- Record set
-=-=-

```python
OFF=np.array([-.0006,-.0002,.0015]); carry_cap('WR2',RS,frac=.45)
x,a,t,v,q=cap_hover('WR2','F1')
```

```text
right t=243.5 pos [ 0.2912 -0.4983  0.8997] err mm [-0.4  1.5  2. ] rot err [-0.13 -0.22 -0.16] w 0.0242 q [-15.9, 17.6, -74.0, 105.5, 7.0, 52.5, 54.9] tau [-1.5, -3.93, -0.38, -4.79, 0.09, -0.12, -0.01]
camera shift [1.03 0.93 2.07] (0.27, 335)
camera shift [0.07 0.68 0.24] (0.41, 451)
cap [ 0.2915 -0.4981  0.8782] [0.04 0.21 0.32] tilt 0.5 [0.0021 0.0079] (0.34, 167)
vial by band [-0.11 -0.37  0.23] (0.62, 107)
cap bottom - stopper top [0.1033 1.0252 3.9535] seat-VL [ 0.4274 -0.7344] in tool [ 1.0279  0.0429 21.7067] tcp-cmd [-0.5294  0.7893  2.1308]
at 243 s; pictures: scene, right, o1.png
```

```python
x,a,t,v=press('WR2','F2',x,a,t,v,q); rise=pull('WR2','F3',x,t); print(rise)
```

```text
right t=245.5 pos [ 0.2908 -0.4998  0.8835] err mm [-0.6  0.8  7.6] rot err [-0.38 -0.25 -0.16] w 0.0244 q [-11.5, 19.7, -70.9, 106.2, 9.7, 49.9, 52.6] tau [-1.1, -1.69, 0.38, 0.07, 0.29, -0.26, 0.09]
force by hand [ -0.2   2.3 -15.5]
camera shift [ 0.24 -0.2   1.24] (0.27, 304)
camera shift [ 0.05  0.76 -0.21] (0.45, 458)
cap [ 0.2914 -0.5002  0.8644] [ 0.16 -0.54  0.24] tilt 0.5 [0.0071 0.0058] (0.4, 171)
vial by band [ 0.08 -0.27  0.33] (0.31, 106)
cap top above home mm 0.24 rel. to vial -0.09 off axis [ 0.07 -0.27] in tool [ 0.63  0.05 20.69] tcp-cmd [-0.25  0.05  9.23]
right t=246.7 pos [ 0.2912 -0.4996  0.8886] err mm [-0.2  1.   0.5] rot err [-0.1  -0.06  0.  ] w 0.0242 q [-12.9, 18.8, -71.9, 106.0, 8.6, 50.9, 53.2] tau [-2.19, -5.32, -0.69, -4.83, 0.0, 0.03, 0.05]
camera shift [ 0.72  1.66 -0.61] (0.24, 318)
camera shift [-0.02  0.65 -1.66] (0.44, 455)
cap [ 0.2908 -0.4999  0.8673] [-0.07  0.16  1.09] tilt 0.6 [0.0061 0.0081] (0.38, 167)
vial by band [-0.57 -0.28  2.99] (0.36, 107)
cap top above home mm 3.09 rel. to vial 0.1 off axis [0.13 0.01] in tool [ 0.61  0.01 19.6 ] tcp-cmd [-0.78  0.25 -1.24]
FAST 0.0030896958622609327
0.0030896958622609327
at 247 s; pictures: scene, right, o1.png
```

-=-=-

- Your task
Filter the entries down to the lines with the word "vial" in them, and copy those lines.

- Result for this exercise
vial by band [-0.11 -0.37  0.23] (0.62, 107)
vial by band [ 0.08 -0.27  0.33] (0.31, 106)
cap top above home mm 0.24 rel. to vial -0.09 off axis [ 0.07 -0.27] in tool [ 0.63  0.05 20.69] tcp-cmd [-0.25  0.05  9.23]
vial by band [-0.57 -0.28  2.99] (0.36, 107)
cap top above home mm 3.09 rel. to vial 0.1 off axis [0.13 0.01] in tool [ 0.61  0.01 19.6 ] tcp-cmd [-0.78  0.25 -1.24]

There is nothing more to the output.